И брат раскрыл уже рот, чтобы спросить про кота. Это было важнее, чем рассказ про вооружение подсолнухами…
Но в это время вошла мама и чуть не всплеснула руками, завидев бабушкин чай, которым угощал ее Егорушка, и сообразив сразу, что уж не мы у бабушки в гостях, а она у нас, и хозяйничаем мы…
– Тетушка, – сказала мама, – отец протоиерей вас ждет, и Митрофана Егорыча сын, и дама какая-то…
– Иду, иду, матушка Аночка, – виновато заторопилась бабушка, вылезая из-за стола, но тут же поклонилась нам и сказала ласково: – Ну, спасибо вам, добрые хозяева, за чай, за сахар, за привет, за совет…
Мама с бабушкой ушли, и вышла к ним Параскевушка, а Марьюшка скоро прибежала за няней.
– Будьте умники, – сказала няня, уходя, и боязливо посмотрела на Егорушку.
Но он достал из кармана еще кусочек воску – и лепил из него что-то. Что будет? Мы смотрели с братом.
– Монах, – шепнул я брату.
– Монашка, – отвечал он.
Отец Евстигней глянул через стол на воск и сказал:
– Схимник.
– Что такое схимник? – спросил я.
– У бабушки спросите! – сказала монашка с волосиками.
– А вы не знаете? – сказал я.
– Знает, батюшка, знает, – сказала старшая монахиня, – да мы не ответливы.
– А я не хочу про схимника, – внезапно и решительно объявил брат, – я хочу про тихого зверя…

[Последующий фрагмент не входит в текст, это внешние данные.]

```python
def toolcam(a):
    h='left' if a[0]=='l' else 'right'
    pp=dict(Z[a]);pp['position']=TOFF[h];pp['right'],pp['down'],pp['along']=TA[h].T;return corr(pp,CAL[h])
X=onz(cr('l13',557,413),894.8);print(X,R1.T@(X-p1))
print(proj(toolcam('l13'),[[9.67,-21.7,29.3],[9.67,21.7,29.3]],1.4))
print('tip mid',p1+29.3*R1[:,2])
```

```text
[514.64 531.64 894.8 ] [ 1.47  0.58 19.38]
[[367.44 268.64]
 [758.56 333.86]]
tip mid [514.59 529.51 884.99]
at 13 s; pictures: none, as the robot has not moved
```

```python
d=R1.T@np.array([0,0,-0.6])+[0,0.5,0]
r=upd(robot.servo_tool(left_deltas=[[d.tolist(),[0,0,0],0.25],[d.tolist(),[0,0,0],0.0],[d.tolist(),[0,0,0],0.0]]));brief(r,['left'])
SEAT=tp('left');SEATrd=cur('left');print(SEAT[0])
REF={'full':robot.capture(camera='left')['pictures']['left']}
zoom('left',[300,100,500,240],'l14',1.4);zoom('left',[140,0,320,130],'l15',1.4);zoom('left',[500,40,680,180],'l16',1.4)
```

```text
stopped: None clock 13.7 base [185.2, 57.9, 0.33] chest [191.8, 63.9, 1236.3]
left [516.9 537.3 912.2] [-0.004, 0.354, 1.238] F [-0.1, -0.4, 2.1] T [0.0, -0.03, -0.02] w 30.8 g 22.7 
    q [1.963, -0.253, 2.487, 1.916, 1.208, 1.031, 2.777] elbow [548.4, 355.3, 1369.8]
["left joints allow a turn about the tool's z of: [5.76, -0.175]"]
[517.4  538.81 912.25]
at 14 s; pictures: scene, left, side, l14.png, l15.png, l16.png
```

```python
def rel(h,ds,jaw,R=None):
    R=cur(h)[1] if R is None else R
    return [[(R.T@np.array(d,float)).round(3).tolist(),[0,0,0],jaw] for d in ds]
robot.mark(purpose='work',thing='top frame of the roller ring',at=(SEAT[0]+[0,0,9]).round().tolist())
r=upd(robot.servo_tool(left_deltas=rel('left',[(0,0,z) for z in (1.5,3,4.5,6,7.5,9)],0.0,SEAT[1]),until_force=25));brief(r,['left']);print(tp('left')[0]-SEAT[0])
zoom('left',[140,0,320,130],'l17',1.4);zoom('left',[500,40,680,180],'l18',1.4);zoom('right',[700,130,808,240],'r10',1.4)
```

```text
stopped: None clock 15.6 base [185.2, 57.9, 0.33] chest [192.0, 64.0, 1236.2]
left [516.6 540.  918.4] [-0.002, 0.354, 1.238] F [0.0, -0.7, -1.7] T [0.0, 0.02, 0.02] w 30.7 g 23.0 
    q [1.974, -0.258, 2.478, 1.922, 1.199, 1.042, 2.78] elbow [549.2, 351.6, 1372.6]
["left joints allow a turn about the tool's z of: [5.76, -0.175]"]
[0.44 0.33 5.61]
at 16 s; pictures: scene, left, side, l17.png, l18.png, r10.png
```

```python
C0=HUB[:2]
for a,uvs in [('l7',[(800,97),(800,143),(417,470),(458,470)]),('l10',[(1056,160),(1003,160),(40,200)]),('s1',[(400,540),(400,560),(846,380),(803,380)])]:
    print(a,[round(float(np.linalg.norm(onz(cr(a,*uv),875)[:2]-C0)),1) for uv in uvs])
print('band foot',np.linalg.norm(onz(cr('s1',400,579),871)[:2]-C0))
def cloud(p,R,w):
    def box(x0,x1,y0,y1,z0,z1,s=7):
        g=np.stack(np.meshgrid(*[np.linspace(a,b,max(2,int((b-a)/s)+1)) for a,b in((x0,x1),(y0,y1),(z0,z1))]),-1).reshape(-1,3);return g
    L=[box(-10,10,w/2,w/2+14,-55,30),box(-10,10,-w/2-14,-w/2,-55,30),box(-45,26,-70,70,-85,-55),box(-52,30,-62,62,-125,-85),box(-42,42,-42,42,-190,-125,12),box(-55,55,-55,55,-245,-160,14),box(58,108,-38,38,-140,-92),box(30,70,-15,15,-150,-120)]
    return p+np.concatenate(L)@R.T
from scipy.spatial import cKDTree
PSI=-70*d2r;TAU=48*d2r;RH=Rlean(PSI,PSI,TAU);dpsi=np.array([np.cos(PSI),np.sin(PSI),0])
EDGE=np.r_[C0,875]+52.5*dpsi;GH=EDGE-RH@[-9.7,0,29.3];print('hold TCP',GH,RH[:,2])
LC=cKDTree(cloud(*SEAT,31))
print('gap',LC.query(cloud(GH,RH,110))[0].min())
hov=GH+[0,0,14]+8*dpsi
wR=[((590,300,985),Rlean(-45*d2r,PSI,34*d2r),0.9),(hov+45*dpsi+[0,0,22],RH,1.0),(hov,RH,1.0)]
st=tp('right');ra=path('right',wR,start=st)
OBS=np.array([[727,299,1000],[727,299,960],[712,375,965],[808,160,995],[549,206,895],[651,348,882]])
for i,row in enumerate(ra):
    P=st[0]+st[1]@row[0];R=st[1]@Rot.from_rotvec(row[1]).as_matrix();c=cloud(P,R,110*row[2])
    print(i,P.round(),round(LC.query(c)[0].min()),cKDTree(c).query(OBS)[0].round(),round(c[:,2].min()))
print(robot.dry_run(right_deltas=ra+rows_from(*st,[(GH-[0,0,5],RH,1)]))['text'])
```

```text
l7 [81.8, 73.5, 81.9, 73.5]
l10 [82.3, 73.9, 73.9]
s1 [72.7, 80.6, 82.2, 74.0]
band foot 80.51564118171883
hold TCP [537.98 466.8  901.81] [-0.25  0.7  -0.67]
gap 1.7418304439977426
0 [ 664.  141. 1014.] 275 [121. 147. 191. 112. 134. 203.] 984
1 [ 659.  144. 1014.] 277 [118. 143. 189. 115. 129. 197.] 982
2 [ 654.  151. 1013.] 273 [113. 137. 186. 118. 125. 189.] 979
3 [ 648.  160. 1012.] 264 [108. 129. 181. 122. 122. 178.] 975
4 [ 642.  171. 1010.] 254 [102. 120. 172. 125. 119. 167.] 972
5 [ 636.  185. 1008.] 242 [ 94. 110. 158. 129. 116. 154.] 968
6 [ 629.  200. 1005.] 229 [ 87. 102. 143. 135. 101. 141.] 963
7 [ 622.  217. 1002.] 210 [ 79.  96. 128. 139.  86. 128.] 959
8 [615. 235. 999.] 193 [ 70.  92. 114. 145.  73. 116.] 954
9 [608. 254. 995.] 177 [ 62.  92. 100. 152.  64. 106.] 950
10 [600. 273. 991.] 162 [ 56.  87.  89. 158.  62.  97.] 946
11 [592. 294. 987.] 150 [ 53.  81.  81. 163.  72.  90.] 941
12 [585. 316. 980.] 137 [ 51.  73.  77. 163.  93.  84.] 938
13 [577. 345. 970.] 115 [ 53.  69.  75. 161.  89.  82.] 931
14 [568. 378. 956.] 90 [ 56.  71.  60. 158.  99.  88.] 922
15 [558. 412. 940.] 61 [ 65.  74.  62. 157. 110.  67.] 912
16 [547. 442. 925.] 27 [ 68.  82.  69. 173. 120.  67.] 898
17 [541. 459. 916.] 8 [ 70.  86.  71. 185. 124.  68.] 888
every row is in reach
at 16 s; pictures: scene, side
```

– Ах ты, мой кормилец, – обрадовался монах, – вспомнил, бабинькино послушанье мне напомнил. Ну, изволь, изволь.
Брат придвинулся к нему ближе, а монашки посторонились и сели поодаль и сначала слушали, а потом задремали. Егорушка же все лепил свое.
– Видишь, разумный, что матушка вспомнила. Я тридцатый год в монастыре живу, а тогда только жить начинал, молод был, только подрясник надел…
– А у вас были дети? – вдруг перервал брат.
– Нету, милый, нету, у монахов детей не бывает.
– Они неженатые?
– Вот, вот, милый, неженатые.
– Им скучно?
– Они с Богом, с Богом, милый, весело.
– И вам весело?
– Я грешный, милый: грехов у меня много.